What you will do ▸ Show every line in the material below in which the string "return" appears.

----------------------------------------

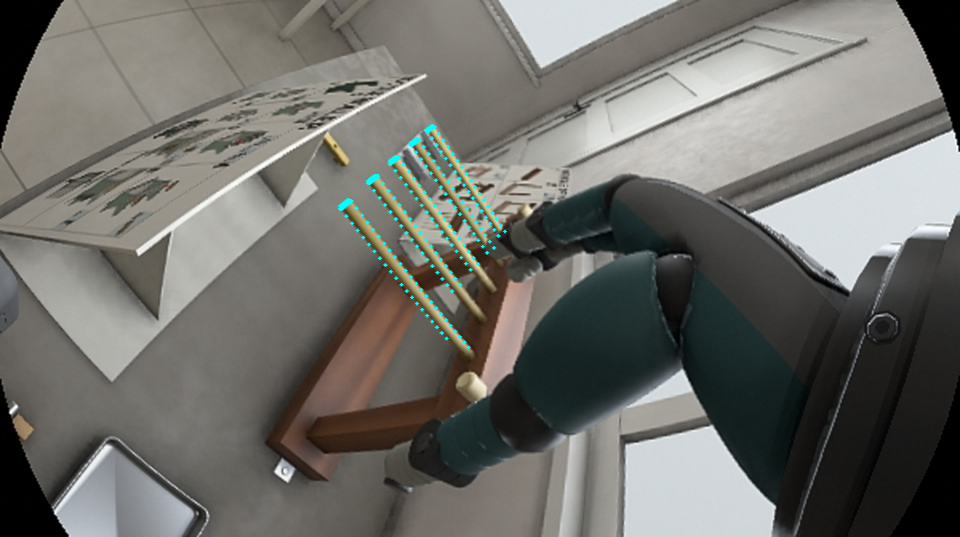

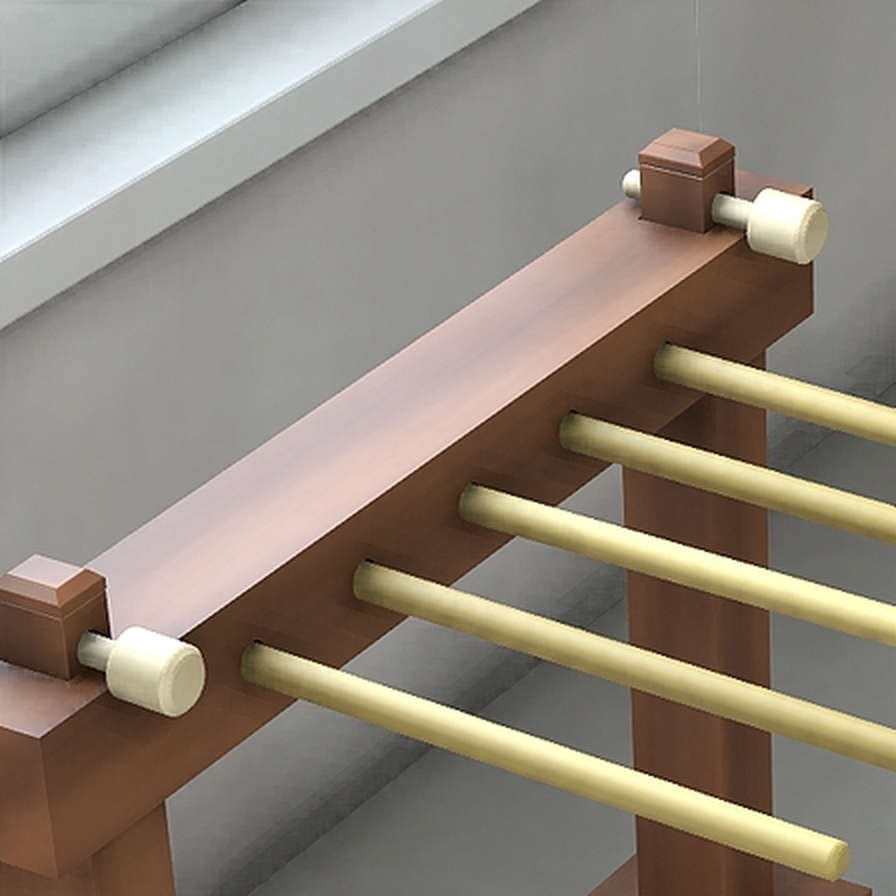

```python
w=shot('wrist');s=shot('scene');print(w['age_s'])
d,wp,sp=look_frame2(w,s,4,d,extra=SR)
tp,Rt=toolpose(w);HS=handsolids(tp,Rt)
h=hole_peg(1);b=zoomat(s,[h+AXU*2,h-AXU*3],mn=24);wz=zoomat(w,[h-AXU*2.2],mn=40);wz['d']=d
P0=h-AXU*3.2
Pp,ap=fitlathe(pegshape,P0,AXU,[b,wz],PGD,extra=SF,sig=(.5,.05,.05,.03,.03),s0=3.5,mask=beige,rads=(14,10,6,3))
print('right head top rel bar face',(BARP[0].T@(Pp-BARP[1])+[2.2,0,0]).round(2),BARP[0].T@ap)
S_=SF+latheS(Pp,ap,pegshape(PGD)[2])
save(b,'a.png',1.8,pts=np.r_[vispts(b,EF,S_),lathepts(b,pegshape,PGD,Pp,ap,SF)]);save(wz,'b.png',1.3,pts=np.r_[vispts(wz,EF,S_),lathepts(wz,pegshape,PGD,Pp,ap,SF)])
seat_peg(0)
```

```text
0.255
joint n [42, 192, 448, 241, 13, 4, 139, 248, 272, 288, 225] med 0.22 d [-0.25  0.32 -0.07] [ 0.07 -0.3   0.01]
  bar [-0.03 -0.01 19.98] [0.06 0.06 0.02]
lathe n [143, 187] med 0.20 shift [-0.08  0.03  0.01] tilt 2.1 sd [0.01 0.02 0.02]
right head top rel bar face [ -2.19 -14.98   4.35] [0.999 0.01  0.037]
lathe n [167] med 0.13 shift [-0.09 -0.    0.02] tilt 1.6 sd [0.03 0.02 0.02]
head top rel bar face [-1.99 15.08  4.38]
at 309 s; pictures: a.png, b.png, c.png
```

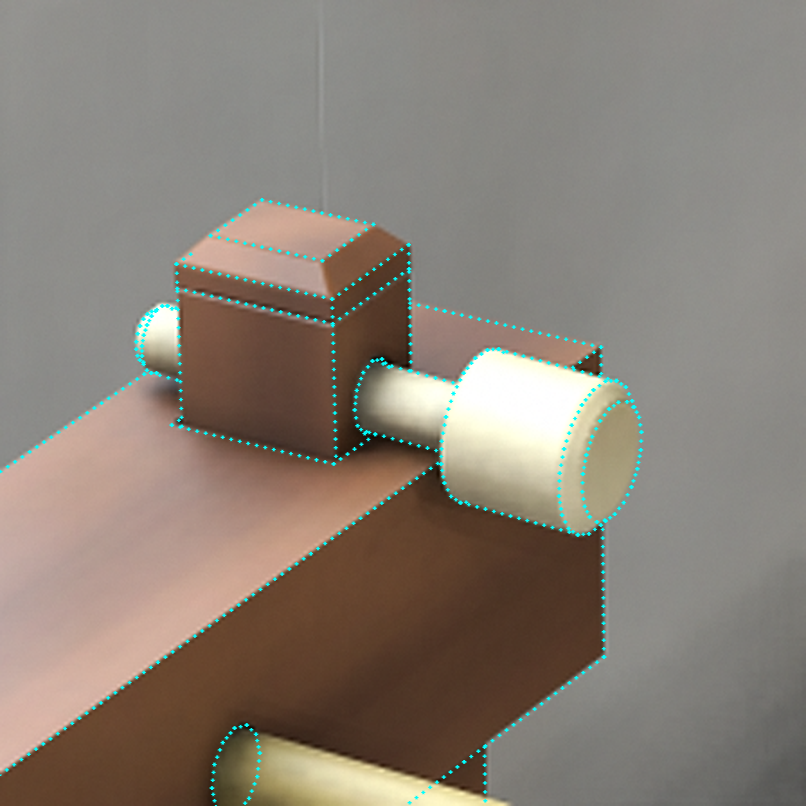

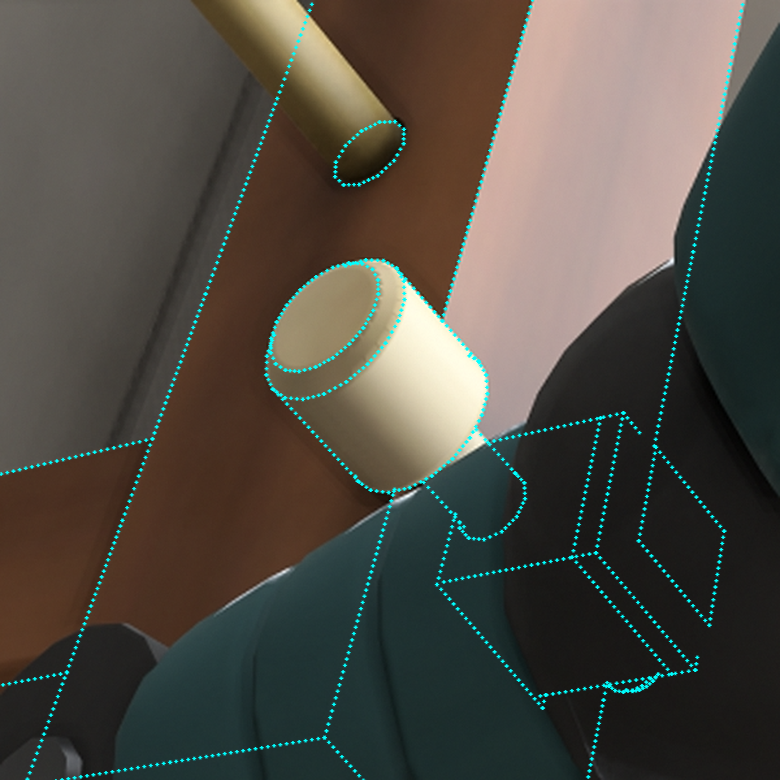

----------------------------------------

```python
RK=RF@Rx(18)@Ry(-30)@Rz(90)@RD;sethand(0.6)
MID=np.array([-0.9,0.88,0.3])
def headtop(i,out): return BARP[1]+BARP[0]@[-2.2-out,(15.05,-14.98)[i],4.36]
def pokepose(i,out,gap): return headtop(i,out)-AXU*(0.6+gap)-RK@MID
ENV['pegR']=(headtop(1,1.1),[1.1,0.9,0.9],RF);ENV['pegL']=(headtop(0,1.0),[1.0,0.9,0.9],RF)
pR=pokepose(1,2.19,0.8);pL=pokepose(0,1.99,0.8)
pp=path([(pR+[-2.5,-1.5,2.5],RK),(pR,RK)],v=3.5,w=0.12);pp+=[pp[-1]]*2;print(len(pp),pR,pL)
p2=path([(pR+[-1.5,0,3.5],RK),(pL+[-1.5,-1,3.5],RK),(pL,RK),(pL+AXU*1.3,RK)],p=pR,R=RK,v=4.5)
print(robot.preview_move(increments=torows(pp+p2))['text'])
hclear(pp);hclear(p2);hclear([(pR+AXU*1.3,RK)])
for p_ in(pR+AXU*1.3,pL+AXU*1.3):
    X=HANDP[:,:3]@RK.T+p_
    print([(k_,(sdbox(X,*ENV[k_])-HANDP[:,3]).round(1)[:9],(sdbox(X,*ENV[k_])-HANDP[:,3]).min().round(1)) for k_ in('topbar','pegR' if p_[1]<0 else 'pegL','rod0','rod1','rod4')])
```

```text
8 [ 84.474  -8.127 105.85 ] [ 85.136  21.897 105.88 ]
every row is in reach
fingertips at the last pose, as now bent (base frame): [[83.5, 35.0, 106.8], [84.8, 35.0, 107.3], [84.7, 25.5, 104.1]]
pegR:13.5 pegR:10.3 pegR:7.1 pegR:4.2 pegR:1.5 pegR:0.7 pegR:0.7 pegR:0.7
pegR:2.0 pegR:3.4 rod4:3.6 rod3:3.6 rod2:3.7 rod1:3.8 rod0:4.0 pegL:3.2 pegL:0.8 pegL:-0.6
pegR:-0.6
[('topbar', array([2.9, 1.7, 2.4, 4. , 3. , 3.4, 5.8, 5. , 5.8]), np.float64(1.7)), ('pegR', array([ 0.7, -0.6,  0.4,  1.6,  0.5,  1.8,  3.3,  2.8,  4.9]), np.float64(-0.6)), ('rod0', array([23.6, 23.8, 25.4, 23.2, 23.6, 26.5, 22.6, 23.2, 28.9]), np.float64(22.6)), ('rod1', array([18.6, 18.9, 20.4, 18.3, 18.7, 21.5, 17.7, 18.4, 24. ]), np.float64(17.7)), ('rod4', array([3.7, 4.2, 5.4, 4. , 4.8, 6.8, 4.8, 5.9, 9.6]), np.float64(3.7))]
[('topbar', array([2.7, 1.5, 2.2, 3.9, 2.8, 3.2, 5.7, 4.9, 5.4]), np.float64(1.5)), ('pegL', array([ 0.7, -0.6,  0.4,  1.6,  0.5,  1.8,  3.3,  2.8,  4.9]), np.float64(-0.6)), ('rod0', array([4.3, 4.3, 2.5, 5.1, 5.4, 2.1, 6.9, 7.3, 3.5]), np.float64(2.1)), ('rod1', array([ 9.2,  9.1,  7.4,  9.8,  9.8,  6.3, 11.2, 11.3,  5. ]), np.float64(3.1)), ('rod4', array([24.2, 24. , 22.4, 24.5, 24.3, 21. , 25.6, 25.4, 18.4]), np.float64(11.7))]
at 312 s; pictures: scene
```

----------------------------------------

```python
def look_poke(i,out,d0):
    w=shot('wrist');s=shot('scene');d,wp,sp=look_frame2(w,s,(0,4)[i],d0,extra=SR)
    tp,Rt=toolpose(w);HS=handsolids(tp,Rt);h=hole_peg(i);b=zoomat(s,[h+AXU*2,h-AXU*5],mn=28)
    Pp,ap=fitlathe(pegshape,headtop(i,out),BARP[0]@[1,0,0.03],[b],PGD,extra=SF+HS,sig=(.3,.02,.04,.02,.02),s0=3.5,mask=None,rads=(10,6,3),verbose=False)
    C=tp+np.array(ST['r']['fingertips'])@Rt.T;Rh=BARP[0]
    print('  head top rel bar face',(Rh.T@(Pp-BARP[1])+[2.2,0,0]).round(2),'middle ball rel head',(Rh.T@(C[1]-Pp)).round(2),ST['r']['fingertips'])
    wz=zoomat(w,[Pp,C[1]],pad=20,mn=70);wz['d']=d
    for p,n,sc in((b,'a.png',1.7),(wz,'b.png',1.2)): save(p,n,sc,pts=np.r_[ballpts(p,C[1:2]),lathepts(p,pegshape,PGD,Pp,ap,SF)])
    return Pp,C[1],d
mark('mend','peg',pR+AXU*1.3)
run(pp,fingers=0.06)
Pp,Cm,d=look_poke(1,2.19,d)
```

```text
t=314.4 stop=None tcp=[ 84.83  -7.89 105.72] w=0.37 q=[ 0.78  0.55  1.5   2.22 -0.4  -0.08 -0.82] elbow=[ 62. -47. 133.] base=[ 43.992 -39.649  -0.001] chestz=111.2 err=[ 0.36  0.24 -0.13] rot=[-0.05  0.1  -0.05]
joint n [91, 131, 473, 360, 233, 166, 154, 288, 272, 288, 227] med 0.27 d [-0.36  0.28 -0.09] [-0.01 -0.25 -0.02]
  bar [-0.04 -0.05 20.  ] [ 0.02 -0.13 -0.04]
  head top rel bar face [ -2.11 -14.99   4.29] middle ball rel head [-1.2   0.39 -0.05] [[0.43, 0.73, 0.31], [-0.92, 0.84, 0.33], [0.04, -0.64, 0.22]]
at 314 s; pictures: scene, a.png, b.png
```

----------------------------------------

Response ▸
def headtop(i,out): return BARP[1]+BARP[0]@[-2.2-out,(15.05,-14.98)[i],4.36]
def pokepose(i,out,gap): return headtop(i,out)-AXU*(0.6+gap)-RK@MID
    return Pp,C[1],d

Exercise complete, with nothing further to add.